WASHINGTON – The Bush administration acknowledged Wednesday that fewer than half the stem cell lines approved for federal funding are fully developed and ready for researchers.
Health and Human Services Secretary Tommy Thompson said more cell lines will probably be ready by the time federal grants are issued next year. But even if they aren't, he said, two dozen cell lines are enough to get the science moving. "That is adequate," he told a Senate hearing.
Thompson also said the administration had reached an agreement on patent issues that will allow federally funded researchers to work with existing embryonic stem cell lines.
The agreement with Wisconsin Alumni Research Foundation, which holds the patents on the method of isolating stem cells, removes one of the major barriers to the promising research.
Thompson defended the administration against criticism for its decision limiting federal research funding to the stem cell lines that already exist. President Bush imposed the restriction to remove the incentive for destroying any future embryos, which is necessary to create new cell lines.
Of the 64 cell lines approved for research, Thompson said 24 or 25 are ready now. The others are in earlier stages of development. "That is adequate," he said, "but I think we'll have many more."
Critics say Bush's restrictions will hold back research.
"Many of the lines cited are not really viable or robust or usable," said Sen. Arlen Specter, R-Pa., as the Senate Health, Education, Labor and Pensions Committee opened hearings on stem cell research. He accused HHS of not giving the president complete information on which to base his decision.

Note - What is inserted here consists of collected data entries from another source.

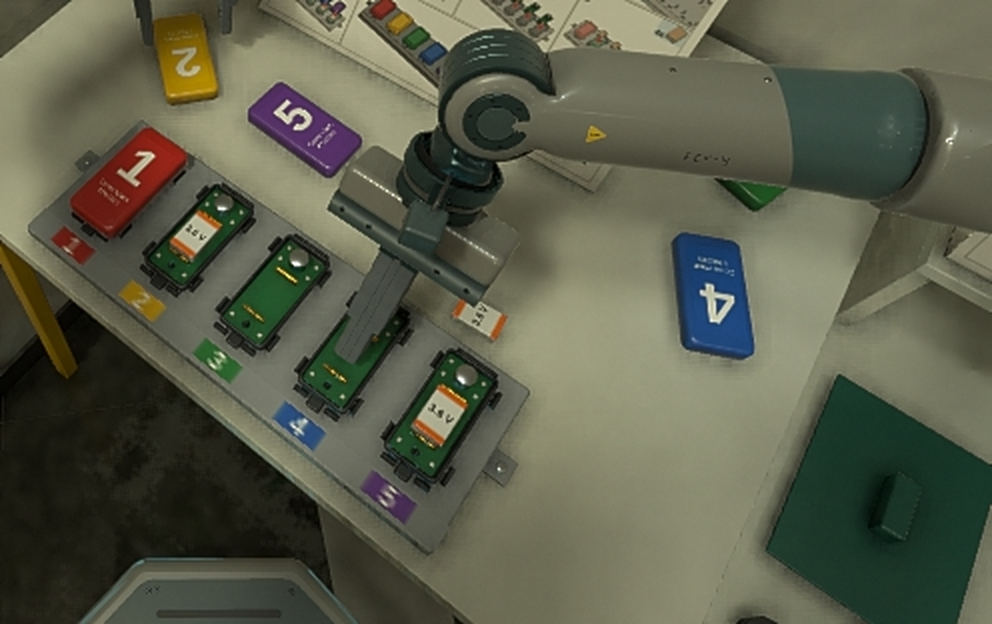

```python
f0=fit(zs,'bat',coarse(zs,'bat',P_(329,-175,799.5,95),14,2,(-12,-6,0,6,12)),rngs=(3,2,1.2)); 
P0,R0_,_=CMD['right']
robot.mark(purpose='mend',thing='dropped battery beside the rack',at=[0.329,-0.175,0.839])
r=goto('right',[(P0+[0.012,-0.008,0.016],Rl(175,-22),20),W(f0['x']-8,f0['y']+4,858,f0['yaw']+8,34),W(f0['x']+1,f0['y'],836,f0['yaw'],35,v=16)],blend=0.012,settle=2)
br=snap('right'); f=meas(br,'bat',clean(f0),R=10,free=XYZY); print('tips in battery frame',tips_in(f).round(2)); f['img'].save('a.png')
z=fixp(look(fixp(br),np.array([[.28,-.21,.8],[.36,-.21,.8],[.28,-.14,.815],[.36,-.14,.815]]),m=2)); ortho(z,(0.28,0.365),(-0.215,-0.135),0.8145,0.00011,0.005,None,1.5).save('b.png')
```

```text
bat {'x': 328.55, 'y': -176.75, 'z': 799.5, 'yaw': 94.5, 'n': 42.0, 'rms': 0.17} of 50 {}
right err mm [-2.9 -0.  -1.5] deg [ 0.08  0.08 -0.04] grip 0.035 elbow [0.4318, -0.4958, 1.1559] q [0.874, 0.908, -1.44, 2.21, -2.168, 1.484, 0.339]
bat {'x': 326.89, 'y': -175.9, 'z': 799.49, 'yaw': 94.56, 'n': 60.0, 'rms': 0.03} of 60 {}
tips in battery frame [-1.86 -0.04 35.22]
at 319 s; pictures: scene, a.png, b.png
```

Specter and others have said they will try to lift the restrictions, although Bush appears to have satisfied enough people to keep Congress from acting.
Senators said the research may also be hampered because many of the existing stem cell lines were grown with the help of mouse cells. If any of this research is to turn into treatments, it will need approval from the Food and Drug Administration, which requires special safeguards to prevent transmission of animal diseases to people. It's unclear how many of these cells lines were developed with the safeguards in place.
Thompson said he does not know how many of the lines might be contaminated but suggested it might not matter. The federally funded research may simply lay the groundwork for future privately funded work that develops the treatments, he said. With private money, new stem cell lines can be developed with proper safeguards in place.
On the legal front, Thompson called the patent agreement groundbreaking and said it "gives us even more momentum and incentive to get to work."
Without an agreement, scientists outside the University of Wisconsin, where the first embryonic stem cell lines were produced, cannot conduct their own research, with or without federal funding.
Thompson said the deal was reached late Tuesday and will allow for researchers to work with the five stem cell lines developed at the University of Wisconsin. Researchers will be allowed to freely publish their results, although they will have to negotiate separate agreements with Wisconsin if they want to apply that research for commercial purposes.
The patent issue was one of several that critics of Bush's policy have cited.
If the actual number of usable cell lines winds up significantly fewer than 64, Bush's restrictions could jeopardize the promise of research that could aid millions of Americans, Kennedy said.
"Many in the scientific community are concerned that the president's decision ... will delay development of cures for dread disease for many years -- at the cost of countless lives and immeasurable suffering," said Sen. Edward Kennedy, D-Mass., chairman of the Senate committee.
A developed stem cell line comes from a single embryo, becoming a colony of cells that reproduces itself indefinitely. But scientists who work with some of these cells say many of the 64 are not yet developed and some may never pan out.
Embryonic stem cells are the basic building blocks for some 260 types of cells in the body and can become anything: heart, muscle, brain, skin, blood.
Researchers hope that by guiding the transformation in the laboratory, they can coax stem cells to make new cells that could be used to treat diabetes, Parkinson's disease, heart disease or other disorders.
Embryonic stem cell research is opposed by many who believe an embryo is a life and that destroying it for any reason is wrong.
As Wednesday's hearing began, Dr. Joseph Itskovitz-Eldor of the Technion-Israeli Institute of Technology confirmed that his lab had shipped human embryonic cells to outside labs without permission from the Wisconsin foundation that holds a patent on the cells. He said his institute did not need permission, although foundation officials have suggested otherwise.
Bush's decision permits research only on cells coming from embryos processed before the cutoff date. He also required that the cells be derived from embryos considered surplus at fertility clinics and which were donated for research, without compensation, by couples who were fully informed about the process.
Opponents of stem cell research also were testifying Wednesday.
"We do not consider it appropriate to take organs from dying patients or prisoners on death row before they have died in order to increase someone else's chances for healing or cure. Neither, then, should we consider any embryos `spare' so that we may destroy them for their stem cells," Kevin Fitzgerald of Georgetown University said in prepared testimony.